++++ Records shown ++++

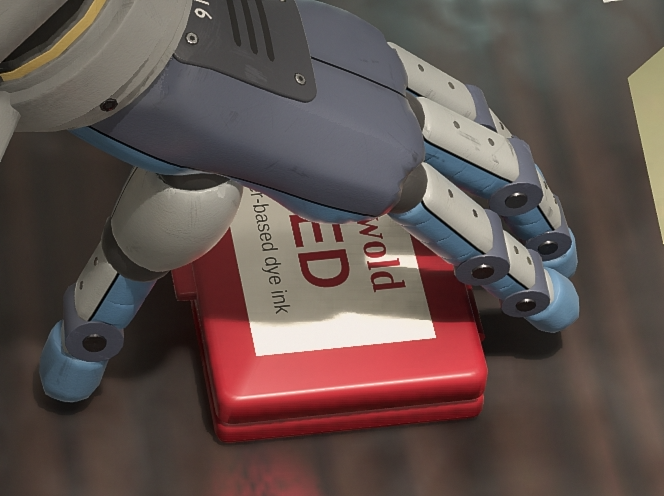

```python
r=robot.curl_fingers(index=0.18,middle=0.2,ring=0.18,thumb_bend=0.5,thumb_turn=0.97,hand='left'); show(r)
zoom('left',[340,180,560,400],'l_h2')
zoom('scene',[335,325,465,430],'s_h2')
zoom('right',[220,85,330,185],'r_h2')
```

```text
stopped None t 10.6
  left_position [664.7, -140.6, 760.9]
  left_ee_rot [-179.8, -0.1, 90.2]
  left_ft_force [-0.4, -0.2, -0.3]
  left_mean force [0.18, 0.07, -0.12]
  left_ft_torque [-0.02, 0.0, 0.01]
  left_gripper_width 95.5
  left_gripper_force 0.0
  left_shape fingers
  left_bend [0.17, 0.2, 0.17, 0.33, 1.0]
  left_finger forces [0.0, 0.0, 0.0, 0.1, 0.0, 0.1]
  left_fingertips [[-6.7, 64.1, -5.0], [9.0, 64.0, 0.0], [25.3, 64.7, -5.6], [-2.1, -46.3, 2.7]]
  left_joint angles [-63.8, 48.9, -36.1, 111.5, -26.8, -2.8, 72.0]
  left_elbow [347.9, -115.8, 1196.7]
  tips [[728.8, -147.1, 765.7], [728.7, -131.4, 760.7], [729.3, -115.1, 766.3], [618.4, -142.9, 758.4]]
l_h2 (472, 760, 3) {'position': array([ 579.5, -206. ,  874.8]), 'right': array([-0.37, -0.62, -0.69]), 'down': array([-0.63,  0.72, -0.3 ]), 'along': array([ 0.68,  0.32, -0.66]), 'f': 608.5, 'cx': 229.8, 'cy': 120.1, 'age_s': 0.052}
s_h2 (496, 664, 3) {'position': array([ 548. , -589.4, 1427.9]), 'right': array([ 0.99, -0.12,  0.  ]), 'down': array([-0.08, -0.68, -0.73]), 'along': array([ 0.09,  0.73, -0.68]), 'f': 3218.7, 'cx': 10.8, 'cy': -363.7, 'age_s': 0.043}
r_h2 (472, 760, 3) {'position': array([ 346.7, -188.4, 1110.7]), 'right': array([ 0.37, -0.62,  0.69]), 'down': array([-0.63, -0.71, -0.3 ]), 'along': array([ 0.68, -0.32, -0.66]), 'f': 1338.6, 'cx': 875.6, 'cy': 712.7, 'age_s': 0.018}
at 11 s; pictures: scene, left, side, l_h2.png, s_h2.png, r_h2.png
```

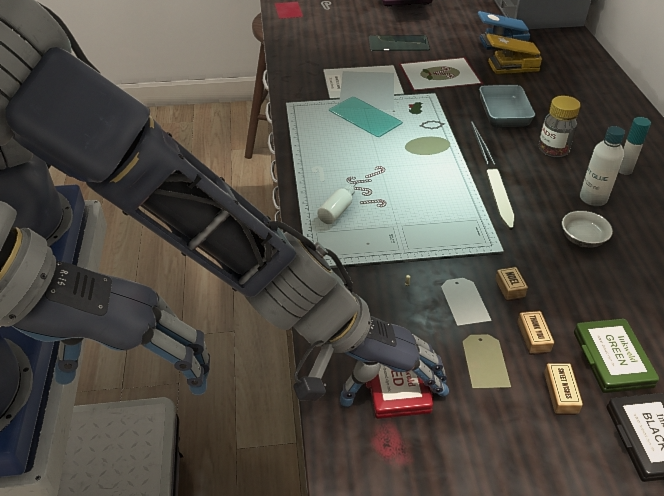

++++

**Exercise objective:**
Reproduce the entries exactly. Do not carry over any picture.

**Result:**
```python
r=robot.curl_fingers(index=0.18,middle=0.2,ring=0.18,thumb_bend=0.5,thumb_turn=0.97,hand='left'); show(r)
zoom('left',[340,180,560,400],'l_h2')
zoom('scene',[335,325,465,430],'s_h2')
zoom('right',[220,85,330,185],'r_h2')
```

```text
stopped None t 10.6
  left_position [664.7, -140.6, 760.9]
  left_ee_rot [-179.8, -0.1, 90.2]
  left_ft_force [-0.4, -0.2, -0.3]
  left_mean force [0.18, 0.07, -0.12]
  left_ft_torque [-0.02, 0.0, 0.01]
  left_gripper_width 95.5
  left_gripper_force 0.0
  left_shape fingers
  left_bend [0.17, 0.2, 0.17, 0.33, 1.0]
  left_finger forces [0.0, 0.0, 0.0, 0.1, 0.0, 0.1]
  left_fingertips [[-6.7, 64.1, -5.0], [9.0, 64.0, 0.0], [25.3, 64.7, -5.6], [-2.1, -46.3, 2.7]]
  left_joint angles [-63.8, 48.9, -36.1, 111.5, -26.8, -2.8, 72.0]
  left_elbow [347.9, -115.8, 1196.7]
  tips [[728.8, -147.1, 765.7], [728.7, -131.4, 760.7], [729.3, -115.1, 766.3], [618.4, -142.9, 758.4]]
l_h2 (472, 760, 3) {'position': array([ 579.5, -206. ,  874.8]), 'right': array([-0.37, -0.62, -0.69]), 'down': array([-0.63,  0.72, -0.3 ]), 'along': array([ 0.68,  0.32, -0.66]), 'f': 608.5, 'cx': 229.8, 'cy': 120.1, 'age_s': 0.052}
s_h2 (496, 664, 3) {'position': array([ 548. , -589.4, 1427.9]), 'right': array([ 0.99, -0.12,  0.  ]), 'down': array([-0.08, -0.68, -0.73]), 'along': array([ 0.09,  0.73, -0.68]), 'f': 3218.7, 'cx': 10.8, 'cy': -363.7, 'age_s': 0.043}
r_h2 (472, 760, 3) {'position': array([ 346.7, -188.4, 1110.7]), 'right': array([ 0.37, -0.62,  0.69]), 'down': array([-0.63, -0.71, -0.3 ]), 'along': array([ 0.68, -0.32, -0.66]), 'f': 1338.6, 'cx': 875.6, 'cy': 712.7, 'age_s': 0.018}
at 11 s; pictures: scene, left, side, l_h2.png, s_h2.png, r_h2.png
```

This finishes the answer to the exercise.